The Greek philosopher Plato’s ancient question, “Who guards the guardians?” was answered dramatically last month by a Los Angeles plumber and amateur video buff.
Video seen around the world
As most of the world now knows, plumbing contractor George Holiday glanced out the window of his Lake View Terrace apartment at 12:30 a.m. on March 3, and couldn’t believe his eyes. Fifteen white Los Angeles Police Department (LAPD) officers surrounded a single black man lying prone on the cement.
Mr. Holiday quickly grabbed his newly-purchased video camera and began recording what was happening. The tape footage, now seen on network television all over the country, shows at least three LAPD officers viciously beating the man, Rodney G. King, 25, with their nightsticks.

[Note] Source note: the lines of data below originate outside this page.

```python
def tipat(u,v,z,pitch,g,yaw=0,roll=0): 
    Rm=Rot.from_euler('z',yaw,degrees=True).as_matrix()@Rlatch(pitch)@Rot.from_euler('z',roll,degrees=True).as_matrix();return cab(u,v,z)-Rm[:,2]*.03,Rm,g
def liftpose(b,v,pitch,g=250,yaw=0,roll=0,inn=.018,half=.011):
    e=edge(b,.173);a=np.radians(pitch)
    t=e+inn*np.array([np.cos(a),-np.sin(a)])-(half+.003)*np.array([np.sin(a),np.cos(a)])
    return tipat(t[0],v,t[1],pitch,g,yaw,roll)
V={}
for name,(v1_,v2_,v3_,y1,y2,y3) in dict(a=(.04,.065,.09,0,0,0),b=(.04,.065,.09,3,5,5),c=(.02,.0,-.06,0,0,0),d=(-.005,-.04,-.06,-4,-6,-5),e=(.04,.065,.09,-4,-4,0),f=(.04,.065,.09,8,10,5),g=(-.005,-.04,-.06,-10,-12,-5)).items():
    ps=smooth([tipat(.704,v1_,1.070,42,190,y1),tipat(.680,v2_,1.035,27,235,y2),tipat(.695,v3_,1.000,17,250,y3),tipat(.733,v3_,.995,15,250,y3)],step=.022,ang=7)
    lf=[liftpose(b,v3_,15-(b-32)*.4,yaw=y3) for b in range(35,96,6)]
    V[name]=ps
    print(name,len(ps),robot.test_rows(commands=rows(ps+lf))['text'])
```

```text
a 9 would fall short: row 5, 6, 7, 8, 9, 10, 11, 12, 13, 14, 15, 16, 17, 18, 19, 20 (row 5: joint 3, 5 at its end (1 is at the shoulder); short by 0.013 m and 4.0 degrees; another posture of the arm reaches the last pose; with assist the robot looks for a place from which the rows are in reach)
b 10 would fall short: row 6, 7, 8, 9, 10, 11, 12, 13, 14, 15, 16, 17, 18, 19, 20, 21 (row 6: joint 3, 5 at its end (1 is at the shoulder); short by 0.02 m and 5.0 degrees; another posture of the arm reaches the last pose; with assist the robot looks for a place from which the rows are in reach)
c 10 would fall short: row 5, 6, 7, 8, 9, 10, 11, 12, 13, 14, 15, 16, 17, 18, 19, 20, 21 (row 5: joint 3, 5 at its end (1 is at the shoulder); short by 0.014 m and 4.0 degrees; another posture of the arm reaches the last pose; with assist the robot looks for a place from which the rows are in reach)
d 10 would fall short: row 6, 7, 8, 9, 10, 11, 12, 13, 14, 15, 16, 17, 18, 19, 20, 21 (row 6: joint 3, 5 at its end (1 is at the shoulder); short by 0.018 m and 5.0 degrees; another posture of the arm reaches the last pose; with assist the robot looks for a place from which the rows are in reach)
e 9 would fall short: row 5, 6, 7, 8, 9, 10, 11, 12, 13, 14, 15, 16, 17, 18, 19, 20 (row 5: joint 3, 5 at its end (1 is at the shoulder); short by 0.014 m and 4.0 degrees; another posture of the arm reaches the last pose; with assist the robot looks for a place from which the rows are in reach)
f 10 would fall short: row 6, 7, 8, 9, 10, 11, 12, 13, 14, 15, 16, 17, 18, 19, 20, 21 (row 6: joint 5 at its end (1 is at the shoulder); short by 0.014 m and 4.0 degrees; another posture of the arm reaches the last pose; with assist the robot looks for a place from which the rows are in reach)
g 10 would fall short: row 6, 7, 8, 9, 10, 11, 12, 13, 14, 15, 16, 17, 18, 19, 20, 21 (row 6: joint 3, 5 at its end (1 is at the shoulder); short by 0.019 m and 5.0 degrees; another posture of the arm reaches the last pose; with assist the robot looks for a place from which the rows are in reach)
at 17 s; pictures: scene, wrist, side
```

Both witnesses and the tape itself testify that King, although a convicted armed robber allegedly stopped for speeding, was not resisting.
Begging for Mercy
In fact, King appeared to be begging for mercy, holding his hands up and attempting to fend off the more than 55 blows the police delivered to him. He flopped pathetically to the ground, his central nervous system already scrambled by the 10,000-volt Taser stun gun used on him, while the officers kicked him and swung their nightsticks like baseball bats.
Quite correctly the incident has provoked a nation-wide uproar. The FBI, the U.S. Congress, the local Grand Jury and the LAPD Internal Affairs Division have all instituted investigations.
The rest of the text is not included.